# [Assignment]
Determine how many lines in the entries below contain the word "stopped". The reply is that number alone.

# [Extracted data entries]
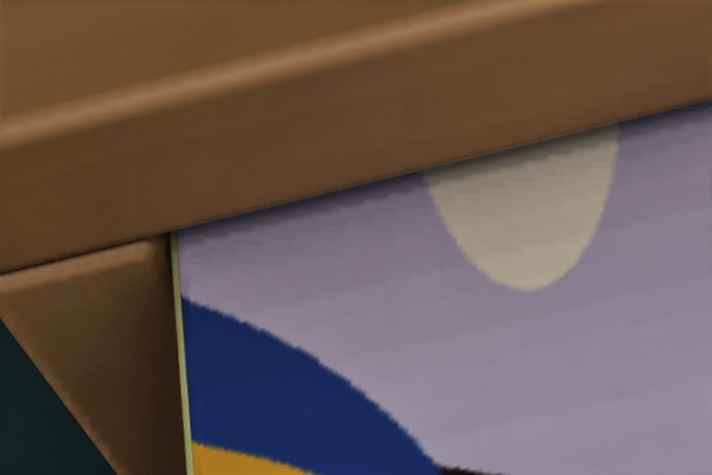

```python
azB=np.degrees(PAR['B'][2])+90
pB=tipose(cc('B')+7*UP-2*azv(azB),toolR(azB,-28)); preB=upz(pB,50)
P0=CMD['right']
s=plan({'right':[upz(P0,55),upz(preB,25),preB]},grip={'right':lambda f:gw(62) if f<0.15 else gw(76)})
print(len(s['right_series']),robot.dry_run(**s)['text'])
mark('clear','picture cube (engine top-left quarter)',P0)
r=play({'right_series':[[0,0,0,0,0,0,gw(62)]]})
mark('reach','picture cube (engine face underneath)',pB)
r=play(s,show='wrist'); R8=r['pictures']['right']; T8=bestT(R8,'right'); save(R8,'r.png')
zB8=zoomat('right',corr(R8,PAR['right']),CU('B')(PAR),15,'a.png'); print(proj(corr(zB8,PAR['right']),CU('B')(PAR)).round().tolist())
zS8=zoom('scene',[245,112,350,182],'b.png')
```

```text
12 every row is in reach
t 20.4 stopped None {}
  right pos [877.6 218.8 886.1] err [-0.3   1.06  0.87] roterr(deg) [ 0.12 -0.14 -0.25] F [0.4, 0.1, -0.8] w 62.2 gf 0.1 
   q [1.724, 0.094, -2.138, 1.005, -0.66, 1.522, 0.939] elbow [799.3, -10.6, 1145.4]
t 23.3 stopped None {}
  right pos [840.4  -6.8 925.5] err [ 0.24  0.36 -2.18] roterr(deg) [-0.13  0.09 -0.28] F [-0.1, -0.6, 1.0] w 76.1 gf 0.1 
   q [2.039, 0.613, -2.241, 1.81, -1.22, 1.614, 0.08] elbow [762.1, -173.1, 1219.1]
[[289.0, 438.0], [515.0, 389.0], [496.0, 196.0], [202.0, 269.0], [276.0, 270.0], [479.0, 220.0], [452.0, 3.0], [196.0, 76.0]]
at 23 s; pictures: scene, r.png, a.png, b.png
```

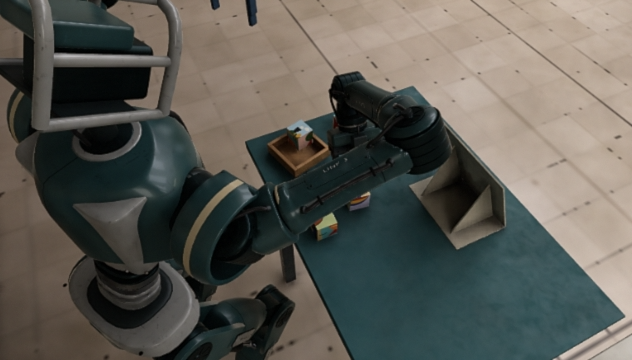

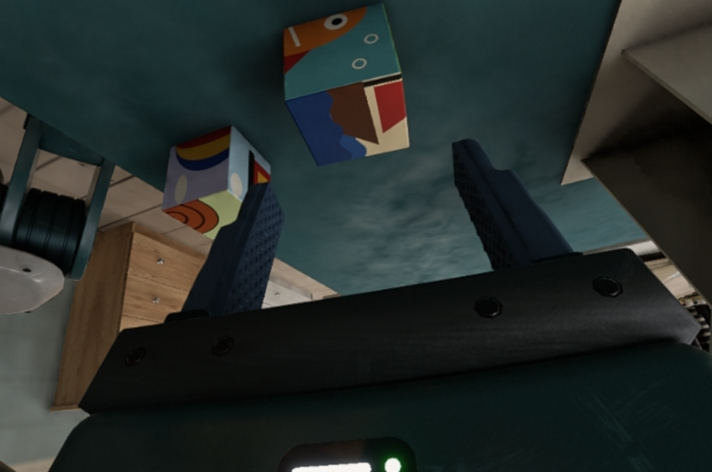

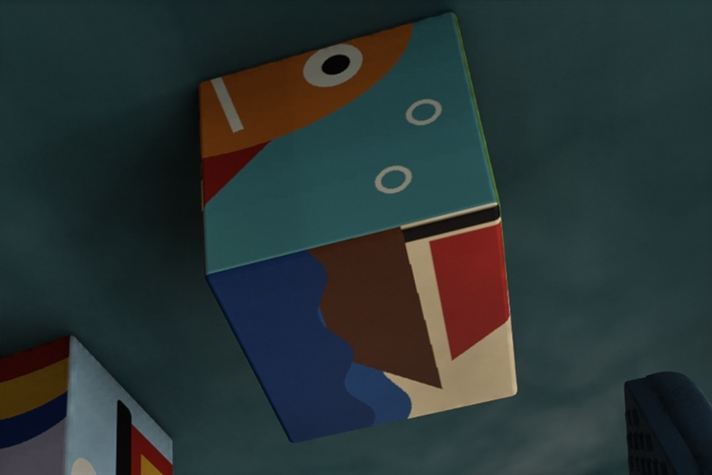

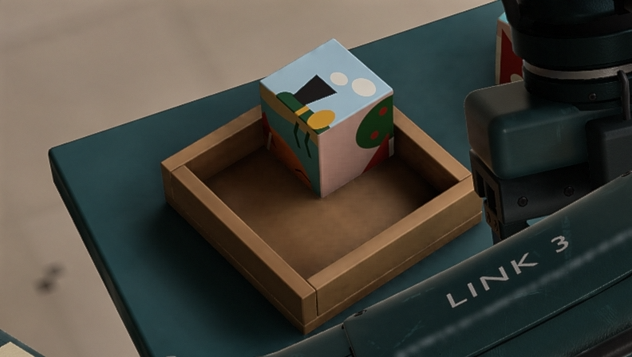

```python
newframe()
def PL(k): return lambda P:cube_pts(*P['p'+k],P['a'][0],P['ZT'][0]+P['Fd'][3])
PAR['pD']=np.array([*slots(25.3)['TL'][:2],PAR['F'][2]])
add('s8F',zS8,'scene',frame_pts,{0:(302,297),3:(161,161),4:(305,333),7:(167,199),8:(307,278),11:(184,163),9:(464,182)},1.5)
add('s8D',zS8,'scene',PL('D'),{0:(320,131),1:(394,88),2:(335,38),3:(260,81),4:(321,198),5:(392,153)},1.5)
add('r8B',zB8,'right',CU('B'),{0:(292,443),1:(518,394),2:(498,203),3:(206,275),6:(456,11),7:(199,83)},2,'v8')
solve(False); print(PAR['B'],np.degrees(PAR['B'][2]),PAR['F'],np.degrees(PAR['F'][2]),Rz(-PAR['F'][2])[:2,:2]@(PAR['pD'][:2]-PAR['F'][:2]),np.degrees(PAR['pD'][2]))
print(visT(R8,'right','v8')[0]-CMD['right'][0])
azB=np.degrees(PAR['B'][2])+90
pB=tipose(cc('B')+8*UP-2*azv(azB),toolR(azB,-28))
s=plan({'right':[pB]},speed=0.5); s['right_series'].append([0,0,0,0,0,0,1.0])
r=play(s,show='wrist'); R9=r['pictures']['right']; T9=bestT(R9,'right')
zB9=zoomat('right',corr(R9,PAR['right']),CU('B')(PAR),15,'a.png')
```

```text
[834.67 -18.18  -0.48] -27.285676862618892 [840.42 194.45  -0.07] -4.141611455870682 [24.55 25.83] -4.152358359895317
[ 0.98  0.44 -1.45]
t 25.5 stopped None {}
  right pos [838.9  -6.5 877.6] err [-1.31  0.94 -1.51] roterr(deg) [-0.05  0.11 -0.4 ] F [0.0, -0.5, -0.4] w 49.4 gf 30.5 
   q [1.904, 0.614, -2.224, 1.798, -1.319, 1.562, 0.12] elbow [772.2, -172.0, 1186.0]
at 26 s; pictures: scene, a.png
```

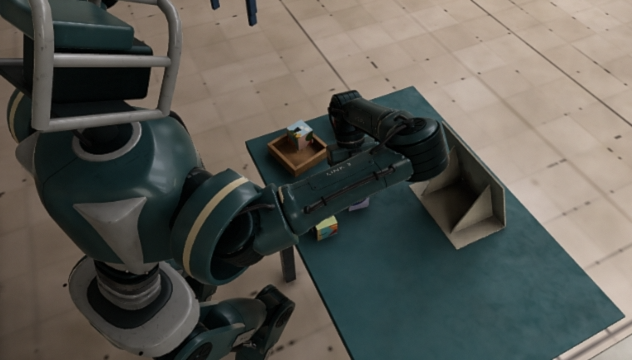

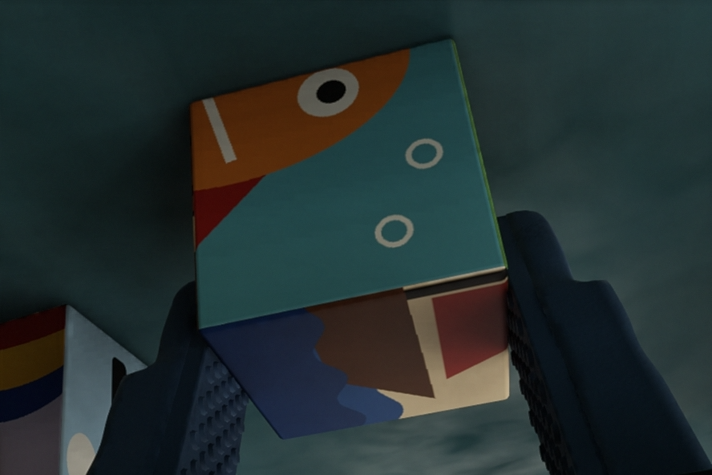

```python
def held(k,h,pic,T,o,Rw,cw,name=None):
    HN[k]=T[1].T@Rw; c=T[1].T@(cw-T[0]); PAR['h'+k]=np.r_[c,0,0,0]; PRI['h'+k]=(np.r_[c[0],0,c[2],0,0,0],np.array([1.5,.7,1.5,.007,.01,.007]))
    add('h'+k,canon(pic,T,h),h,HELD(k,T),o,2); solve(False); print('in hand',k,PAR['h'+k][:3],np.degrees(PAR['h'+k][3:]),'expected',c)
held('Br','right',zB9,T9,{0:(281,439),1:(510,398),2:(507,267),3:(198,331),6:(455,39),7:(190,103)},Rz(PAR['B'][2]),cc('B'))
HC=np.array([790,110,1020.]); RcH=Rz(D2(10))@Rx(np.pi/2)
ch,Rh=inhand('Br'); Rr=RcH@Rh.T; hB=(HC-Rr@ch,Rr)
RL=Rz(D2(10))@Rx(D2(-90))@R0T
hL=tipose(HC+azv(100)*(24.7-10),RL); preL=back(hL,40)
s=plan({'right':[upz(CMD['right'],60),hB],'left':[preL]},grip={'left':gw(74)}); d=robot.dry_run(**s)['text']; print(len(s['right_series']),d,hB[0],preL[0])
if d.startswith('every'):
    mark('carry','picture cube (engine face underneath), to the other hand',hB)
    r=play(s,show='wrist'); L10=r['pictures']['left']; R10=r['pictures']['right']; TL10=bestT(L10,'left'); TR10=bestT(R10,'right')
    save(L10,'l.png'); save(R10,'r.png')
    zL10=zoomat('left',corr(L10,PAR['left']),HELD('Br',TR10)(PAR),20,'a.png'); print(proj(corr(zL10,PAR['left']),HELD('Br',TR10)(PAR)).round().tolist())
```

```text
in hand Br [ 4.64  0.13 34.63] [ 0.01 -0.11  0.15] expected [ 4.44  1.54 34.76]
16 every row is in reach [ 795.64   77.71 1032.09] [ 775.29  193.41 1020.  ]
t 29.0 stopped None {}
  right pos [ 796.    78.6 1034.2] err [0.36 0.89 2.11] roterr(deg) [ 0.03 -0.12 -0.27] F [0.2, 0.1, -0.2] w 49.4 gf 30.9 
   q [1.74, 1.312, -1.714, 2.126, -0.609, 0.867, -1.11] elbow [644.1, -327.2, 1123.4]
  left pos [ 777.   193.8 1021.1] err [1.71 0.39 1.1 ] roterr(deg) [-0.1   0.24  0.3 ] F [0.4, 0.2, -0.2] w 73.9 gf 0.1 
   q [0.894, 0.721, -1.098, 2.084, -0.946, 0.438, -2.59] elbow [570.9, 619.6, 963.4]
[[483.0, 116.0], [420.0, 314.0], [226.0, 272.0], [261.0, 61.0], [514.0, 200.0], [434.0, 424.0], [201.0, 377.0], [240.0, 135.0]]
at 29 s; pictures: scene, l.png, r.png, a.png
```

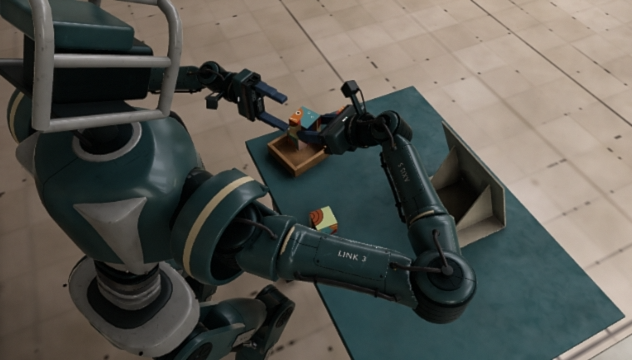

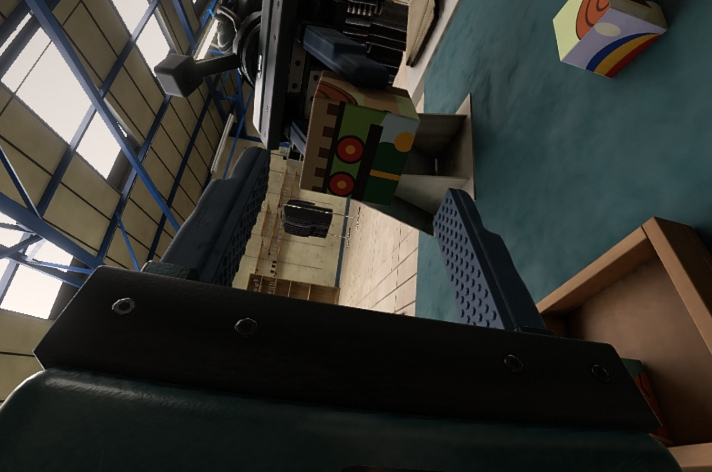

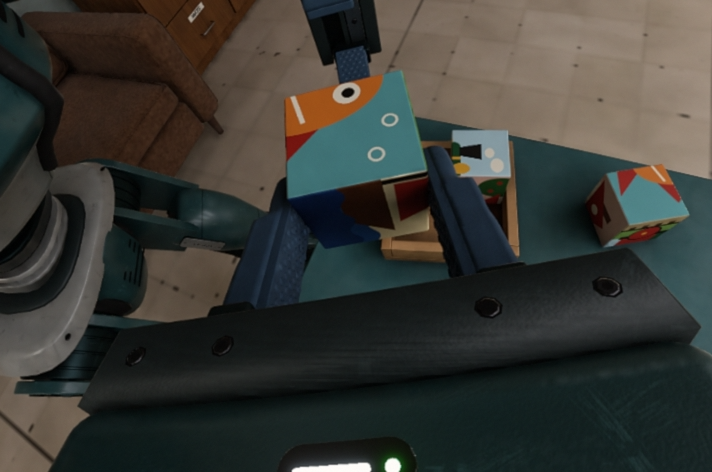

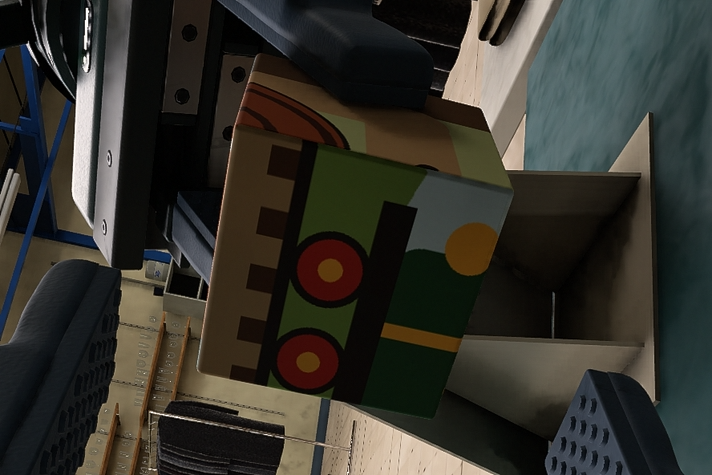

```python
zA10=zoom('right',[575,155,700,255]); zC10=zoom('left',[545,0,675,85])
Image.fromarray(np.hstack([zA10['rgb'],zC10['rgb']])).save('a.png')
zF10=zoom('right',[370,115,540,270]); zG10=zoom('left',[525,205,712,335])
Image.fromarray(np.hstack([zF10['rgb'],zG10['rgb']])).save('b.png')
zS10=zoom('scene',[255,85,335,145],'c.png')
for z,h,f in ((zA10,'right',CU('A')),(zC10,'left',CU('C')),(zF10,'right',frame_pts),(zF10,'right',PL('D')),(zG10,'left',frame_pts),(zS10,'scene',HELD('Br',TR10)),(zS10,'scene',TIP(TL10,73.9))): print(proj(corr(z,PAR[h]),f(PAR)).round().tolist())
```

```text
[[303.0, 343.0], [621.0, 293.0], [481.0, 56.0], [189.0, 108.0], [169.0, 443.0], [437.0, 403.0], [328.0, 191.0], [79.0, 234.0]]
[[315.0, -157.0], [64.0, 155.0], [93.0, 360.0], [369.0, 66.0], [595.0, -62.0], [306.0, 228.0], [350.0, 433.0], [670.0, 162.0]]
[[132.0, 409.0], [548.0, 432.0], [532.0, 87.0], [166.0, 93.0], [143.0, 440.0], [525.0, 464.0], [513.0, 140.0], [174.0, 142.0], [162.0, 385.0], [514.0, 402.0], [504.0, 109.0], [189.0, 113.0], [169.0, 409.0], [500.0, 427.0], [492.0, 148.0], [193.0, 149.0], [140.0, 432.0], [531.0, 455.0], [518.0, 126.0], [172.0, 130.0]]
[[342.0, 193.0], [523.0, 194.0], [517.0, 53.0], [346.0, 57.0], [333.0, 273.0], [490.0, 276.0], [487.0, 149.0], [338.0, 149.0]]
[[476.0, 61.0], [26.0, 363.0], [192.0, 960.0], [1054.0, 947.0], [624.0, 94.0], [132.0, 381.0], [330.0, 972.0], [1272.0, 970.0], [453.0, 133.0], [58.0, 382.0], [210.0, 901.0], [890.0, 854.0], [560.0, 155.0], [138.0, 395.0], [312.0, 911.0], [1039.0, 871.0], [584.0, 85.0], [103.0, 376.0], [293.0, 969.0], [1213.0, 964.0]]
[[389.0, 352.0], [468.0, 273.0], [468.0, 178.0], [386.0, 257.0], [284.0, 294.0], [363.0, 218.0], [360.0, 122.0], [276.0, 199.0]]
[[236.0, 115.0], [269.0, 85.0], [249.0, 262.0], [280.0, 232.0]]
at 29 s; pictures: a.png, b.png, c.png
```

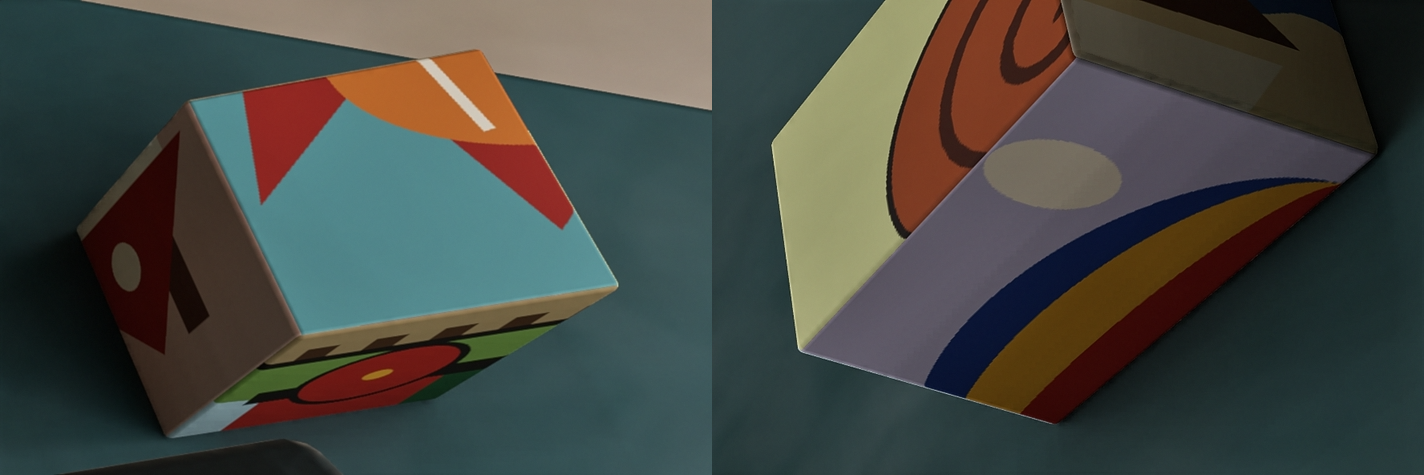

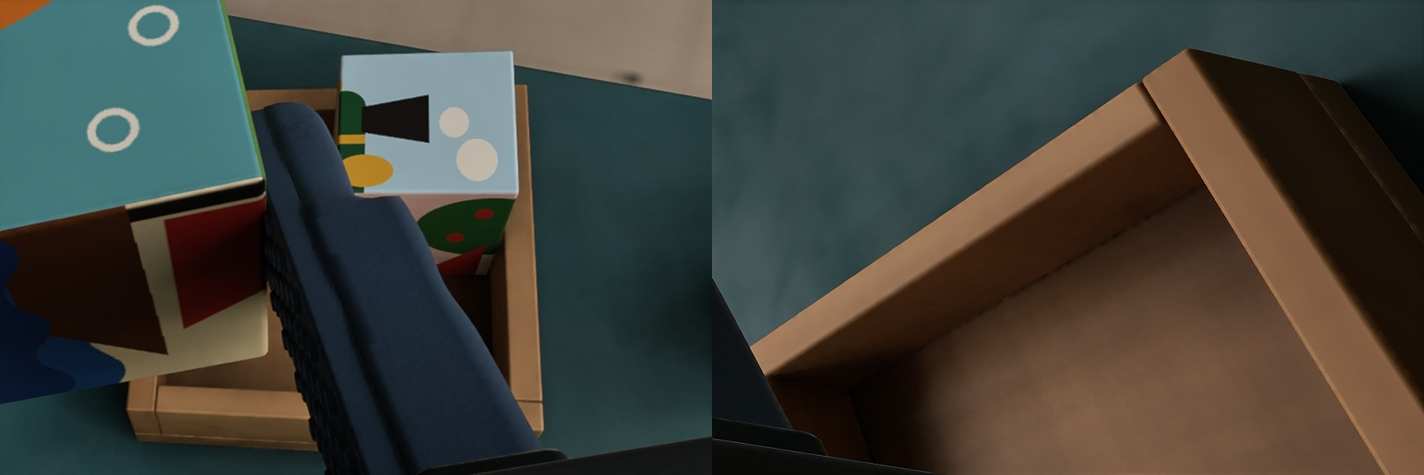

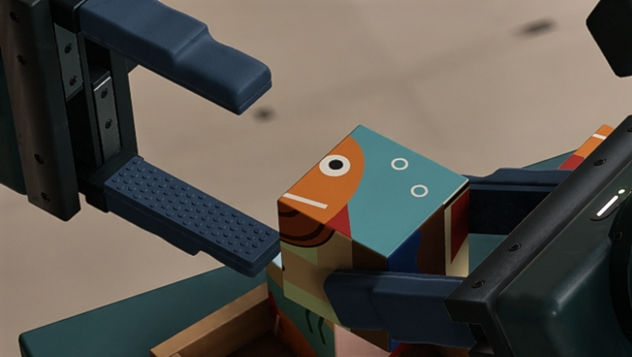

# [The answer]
4